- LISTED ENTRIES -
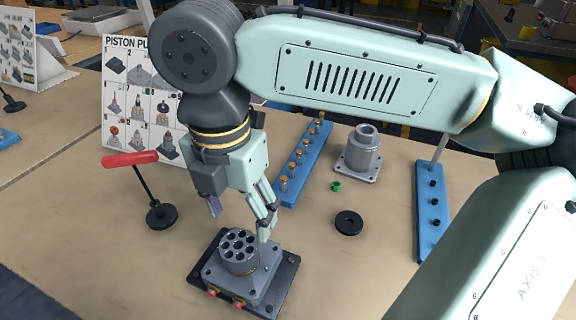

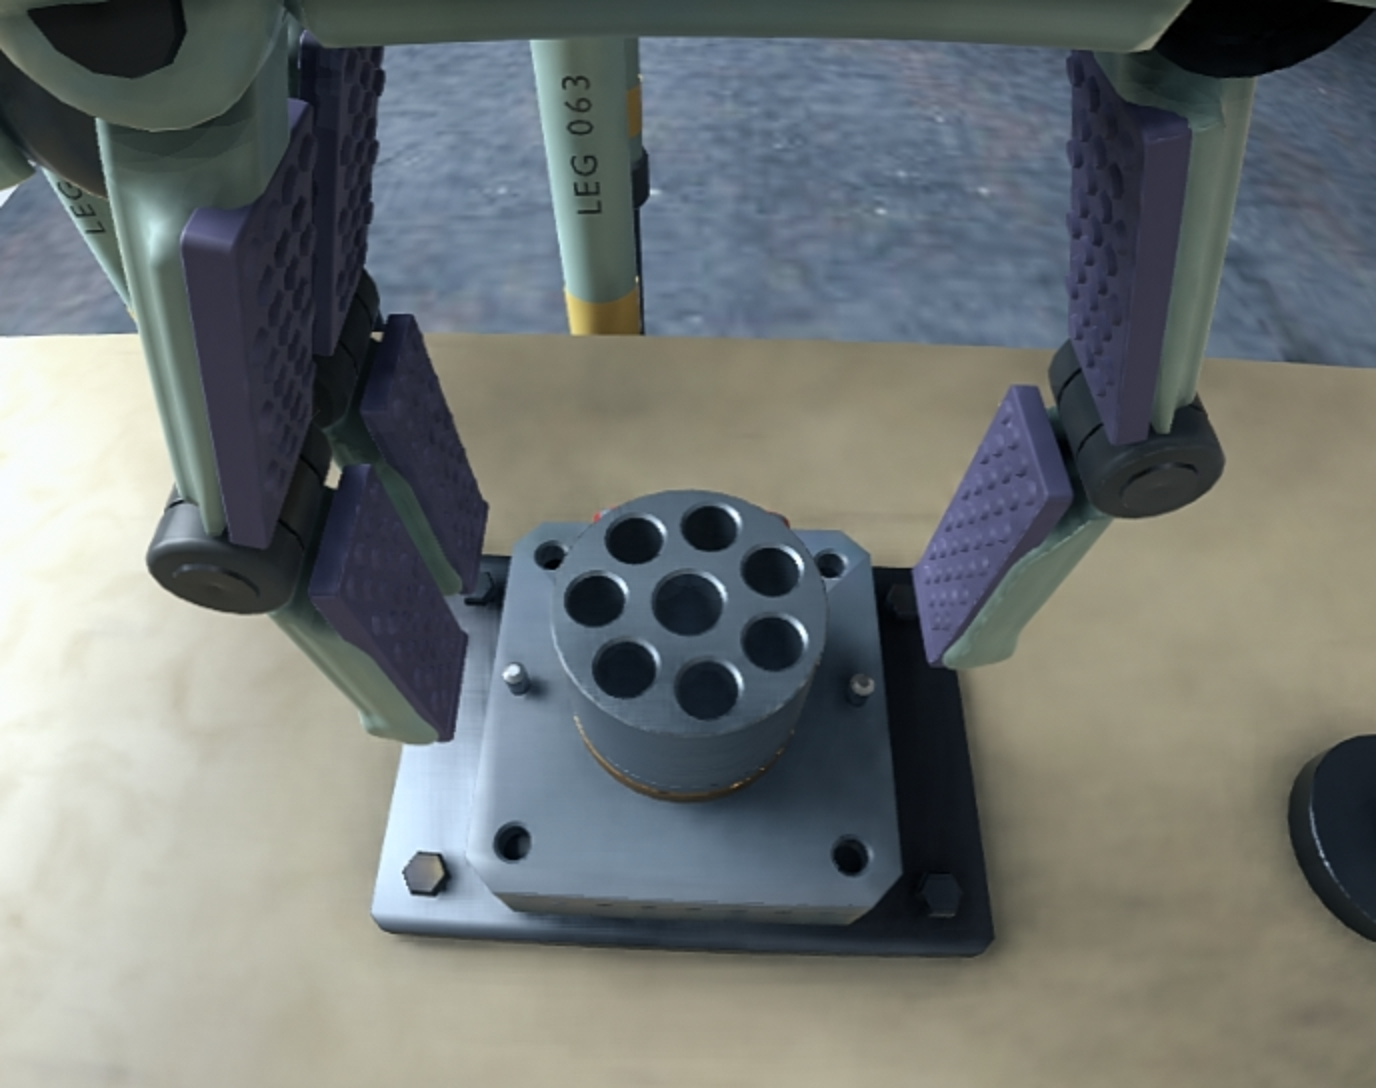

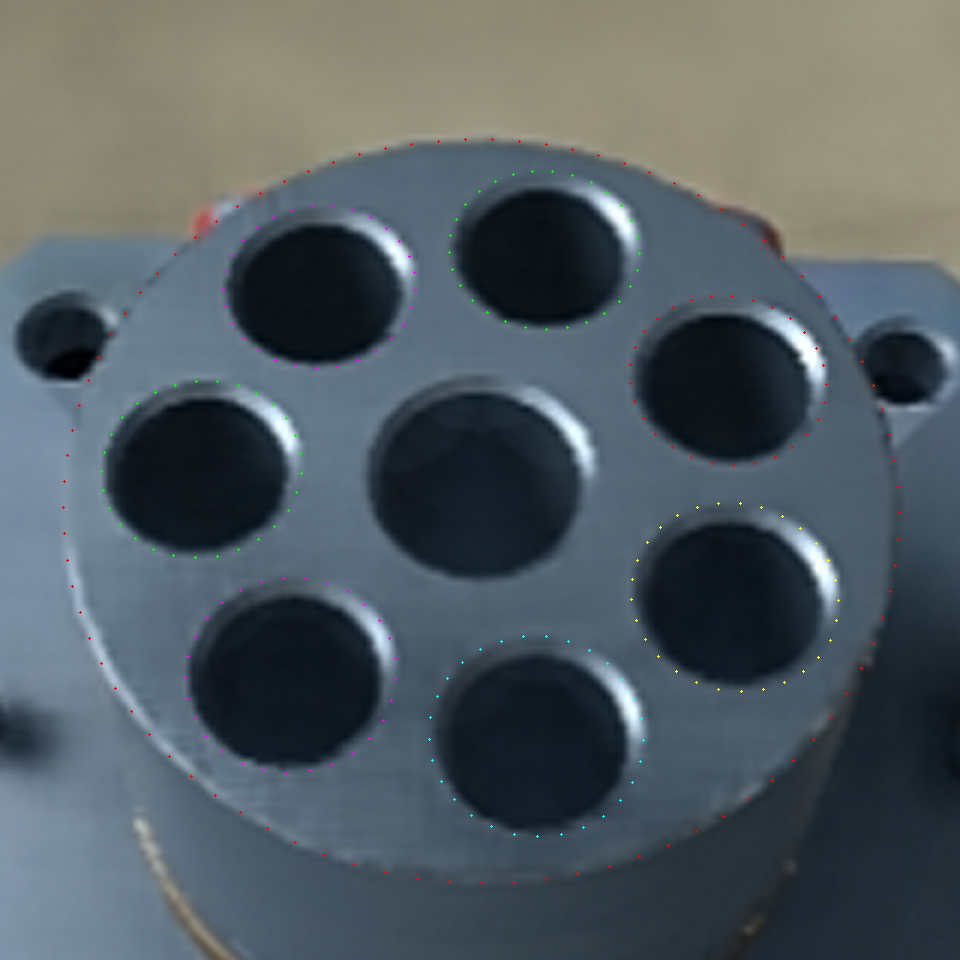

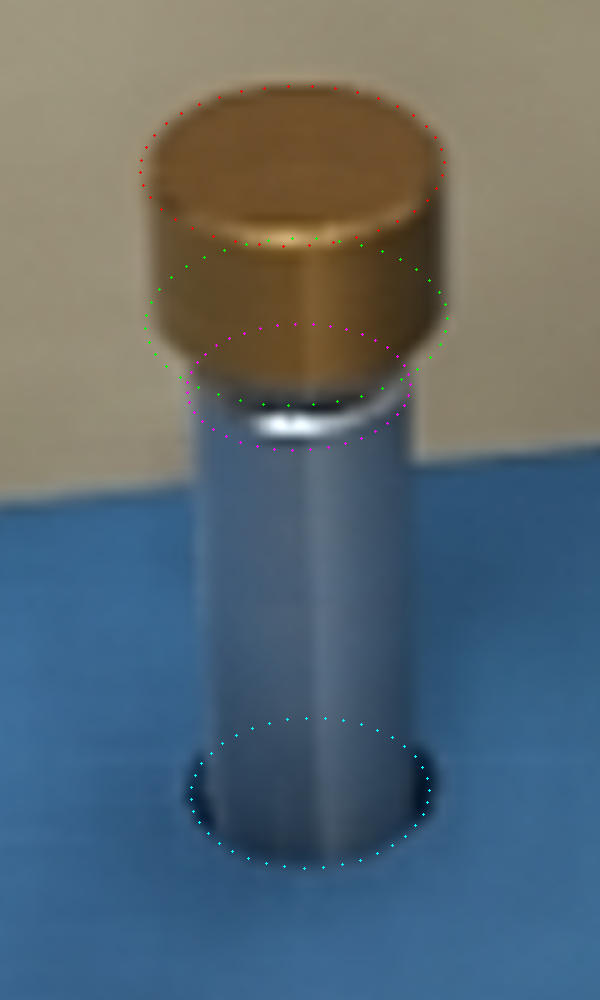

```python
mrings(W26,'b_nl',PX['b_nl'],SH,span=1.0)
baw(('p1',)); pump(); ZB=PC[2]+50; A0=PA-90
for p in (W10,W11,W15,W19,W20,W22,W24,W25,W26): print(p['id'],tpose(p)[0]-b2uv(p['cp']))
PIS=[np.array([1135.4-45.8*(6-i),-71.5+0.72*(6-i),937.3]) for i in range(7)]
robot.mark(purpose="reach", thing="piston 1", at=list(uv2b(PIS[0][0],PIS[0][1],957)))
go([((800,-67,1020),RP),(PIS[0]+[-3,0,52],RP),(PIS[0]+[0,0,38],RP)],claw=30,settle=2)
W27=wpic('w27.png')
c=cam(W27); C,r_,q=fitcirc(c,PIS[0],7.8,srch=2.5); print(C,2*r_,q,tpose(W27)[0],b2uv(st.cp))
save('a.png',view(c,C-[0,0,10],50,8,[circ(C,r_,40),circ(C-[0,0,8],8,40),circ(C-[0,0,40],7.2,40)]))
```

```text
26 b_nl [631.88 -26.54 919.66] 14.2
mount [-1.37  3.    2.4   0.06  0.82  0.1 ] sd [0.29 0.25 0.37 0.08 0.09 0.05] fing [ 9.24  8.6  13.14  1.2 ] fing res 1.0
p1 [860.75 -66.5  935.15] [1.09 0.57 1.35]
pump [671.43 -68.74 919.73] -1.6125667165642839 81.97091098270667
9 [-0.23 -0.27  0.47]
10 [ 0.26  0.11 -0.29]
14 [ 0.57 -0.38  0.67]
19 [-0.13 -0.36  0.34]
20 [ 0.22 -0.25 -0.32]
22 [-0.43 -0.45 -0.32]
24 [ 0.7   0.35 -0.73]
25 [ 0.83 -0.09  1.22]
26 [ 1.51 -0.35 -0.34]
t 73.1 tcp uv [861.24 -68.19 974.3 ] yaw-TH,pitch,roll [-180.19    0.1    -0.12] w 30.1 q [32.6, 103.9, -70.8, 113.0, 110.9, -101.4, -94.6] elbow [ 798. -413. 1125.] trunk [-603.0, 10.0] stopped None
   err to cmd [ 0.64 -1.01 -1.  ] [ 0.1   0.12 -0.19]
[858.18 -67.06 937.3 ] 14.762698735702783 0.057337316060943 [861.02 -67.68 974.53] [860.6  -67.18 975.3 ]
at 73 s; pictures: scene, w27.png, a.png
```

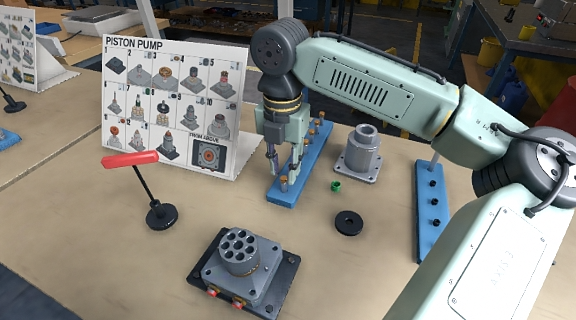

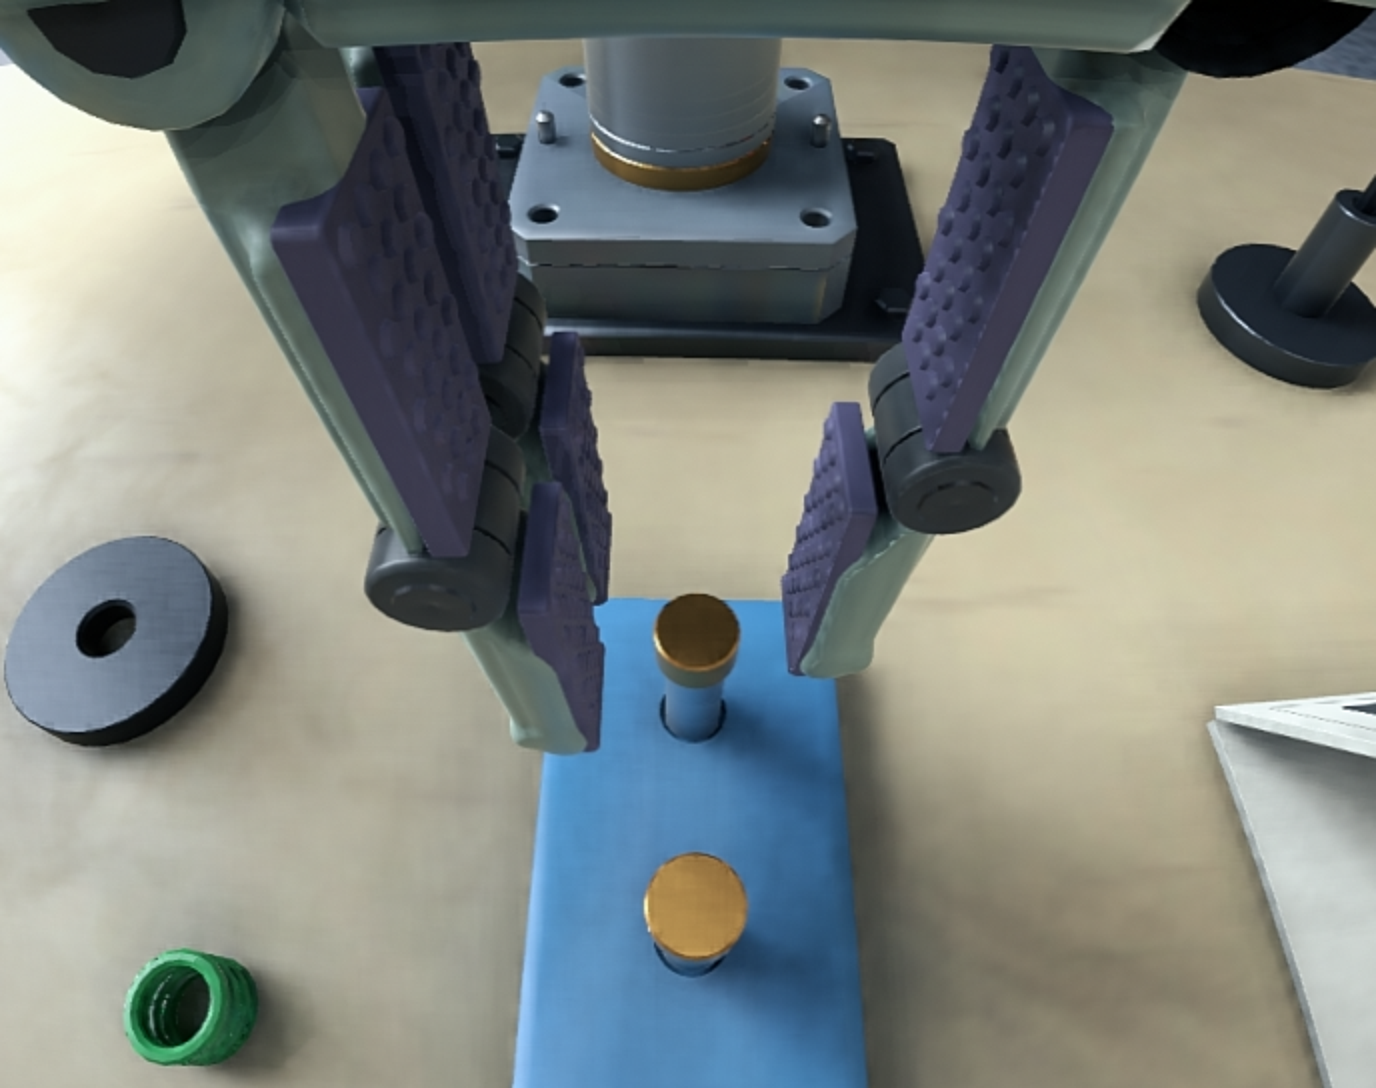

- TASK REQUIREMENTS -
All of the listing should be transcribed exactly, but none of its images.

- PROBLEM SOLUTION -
```python
mrings(W26,'b_nl',PX['b_nl'],SH,span=1.0)
baw(('p1',)); pump(); ZB=PC[2]+50; A0=PA-90
for p in (W10,W11,W15,W19,W20,W22,W24,W25,W26): print(p['id'],tpose(p)[0]-b2uv(p['cp']))
PIS=[np.array([1135.4-45.8*(6-i),-71.5+0.72*(6-i),937.3]) for i in range(7)]
robot.mark(purpose="reach", thing="piston 1", at=list(uv2b(PIS[0][0],PIS[0][1],957)))
go([((800,-67,1020),RP),(PIS[0]+[-3,0,52],RP),(PIS[0]+[0,0,38],RP)],claw=30,settle=2)
W27=wpic('w27.png')
c=cam(W27); C,r_,q=fitcirc(c,PIS[0],7.8,srch=2.5); print(C,2*r_,q,tpose(W27)[0],b2uv(st.cp))
save('a.png',view(c,C-[0,0,10],50,8,[circ(C,r_,40),circ(C-[0,0,8],8,40),circ(C-[0,0,40],7.2,40)]))
```

```text
26 b_nl [631.88 -26.54 919.66] 14.2
mount [-1.37  3.    2.4   0.06  0.82  0.1 ] sd [0.29 0.25 0.37 0.08 0.09 0.05] fing [ 9.24  8.6  13.14  1.2 ] fing res 1.0
p1 [860.75 -66.5  935.15] [1.09 0.57 1.35]
pump [671.43 -68.74 919.73] -1.6125667165642839 81.97091098270667
9 [-0.23 -0.27  0.47]
10 [ 0.26  0.11 -0.29]
14 [ 0.57 -0.38  0.67]
19 [-0.13 -0.36  0.34]
20 [ 0.22 -0.25 -0.32]
22 [-0.43 -0.45 -0.32]
24 [ 0.7   0.35 -0.73]
25 [ 0.83 -0.09  1.22]
26 [ 1.51 -0.35 -0.34]
t 73.1 tcp uv [861.24 -68.19 974.3 ] yaw-TH,pitch,roll [-180.19    0.1    -0.12] w 30.1 q [32.6, 103.9, -70.8, 113.0, 110.9, -101.4, -94.6] elbow [ 798. -413. 1125.] trunk [-603.0, 10.0] stopped None
   err to cmd [ 0.64 -1.01 -1.  ] [ 0.1   0.12 -0.19]
[858.18 -67.06 937.3 ] 14.762698735702783 0.057337316060943 [861.02 -67.68 974.53] [860.6  -67.18 975.3 ]
at 73 s; pictures: scene, w27.png, a.png
```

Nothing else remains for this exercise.